第2節 人口の地域偏在と環境


1 里地里山地域

人間と自然のかかわりあいが作り出してきた里地里山は、奥山自然地域と都市地域の中間に位置し、日本の国土の約4割を占めています。この地域では、里山の中核をなす二次林とともに、人工林、水田等の農地、ため池、草地等がモザイク状に組み合わされ、人為による適度な攪乱によって里地里山特有の環境が形成維持され、絶滅危惧種を含む多様な生物を育む地域となっています(図1-2-1)。また、里地里山は「第一次産業の場」であると同時に、都市近郊においては都市住民の身近な自然とのふれあいの場、環境学習のフィールドとしての重要性が高まってきています(図1-2-2)。

図1-2-1	里地里山地域と希少種の分布と重複関係


図1-2-2	ふれあい活動団体分布図


(1)里地里山地域の現状
ア 過疎化の進展
地方部に位置する里地里山地域等では過疎化が急激に進展しています。過疎化の要因としては、近年、人の移動による人口の社会減が縮小してきた一方、出生数の低下、死亡数の増加による人口の自然減が拡大傾向にあり、社会減と同水準にまで達しています(図1-2-3)。過疎化が進む地域では、集落消滅の可能性も指摘されており、「過疎対策の現況」(平成17年7月総務省)によると、過疎地域にある約49,000の集落のうち、約10%が集落機能を維持することが困難になっています。また、平成11年に国土庁が実施した過疎地域の市町村(当時1,230市町村)へのアンケート調査によると、全集落(当時48,689集落)のうち、2,109集落に消滅の可能性があります。

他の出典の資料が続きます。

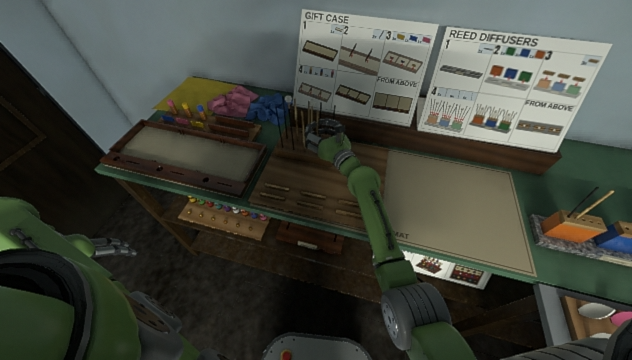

図1-2-3	過疎地域における人口増減(社会増減と自然増減)の推移

イ 農林業活動の停滞
里地里山では、農山村に定住してきた人々が農業及び林業を通じて、自然と対立する形ではなく順応する形で自然に働きかけ、うまく利用することによって、多様な生物を育むことのできる環境が形成され、自然と人間の共生関係が維持されてきました。
農業は、人間の生命の維持に欠くことができない食料を安定的に供給するとともに、農業生産活動を通じて国土の保全、水源のかん養、自然環境の保全、良好な景観の形成、文化の伝承等の多面的な機能を発揮するという特徴を有しています。しかしながら、近年、全国的に農業就業者数が減少するとともに、経験により培ってきた知識や技術を有する農業者の高齢化が進展しています(図1-2-4上段)。これに伴い、農業生産活動の停滞・後退や集落機能の低下が見られるとともに、耕作放棄地も拡大しており、特に、中山間地域などの傾斜の厳しい地域ほどその傾向が強く見られます(図1-2-5)。

図1-2-4	年齢別農林業就業者数


図1-2-5	耕作放棄地面積の推移

また、林業は、森林の整備を通じ、木材を生産するとともに、地球温暖化の原因となる二酸化炭素の吸収・貯蔵や気温・湿度の調整を通じた気候の安定化、国土の保全、水源のかん養、生物多様性の保全など、人間の生存にとって欠くことのできない環境の基盤を育んでいます。しかしながら、国産材価格の低迷等による林業採算性の悪化、戦後のエネルギー革命による薪炭材の需要の低下などにより、森林所有者の施業意欲が低下して、林業生産活動が停滞しています。この結果、林業就業者については、高齢化が進むとともに、その数が大きく減少しています(図1-2-4下段)。また、森林では、更新、保育、間伐等の適正な手入れが十分に行われていない森林が一部で見られるようになっており、公益的機能の発揮への支障や、山村地域の経済や社会が停滞するおそれが生じています(図1-2-6)。

図1-2-6	育成途上の水土保全林のうち機能が良好に保たれていると考えられる森林の割合(平成15年末)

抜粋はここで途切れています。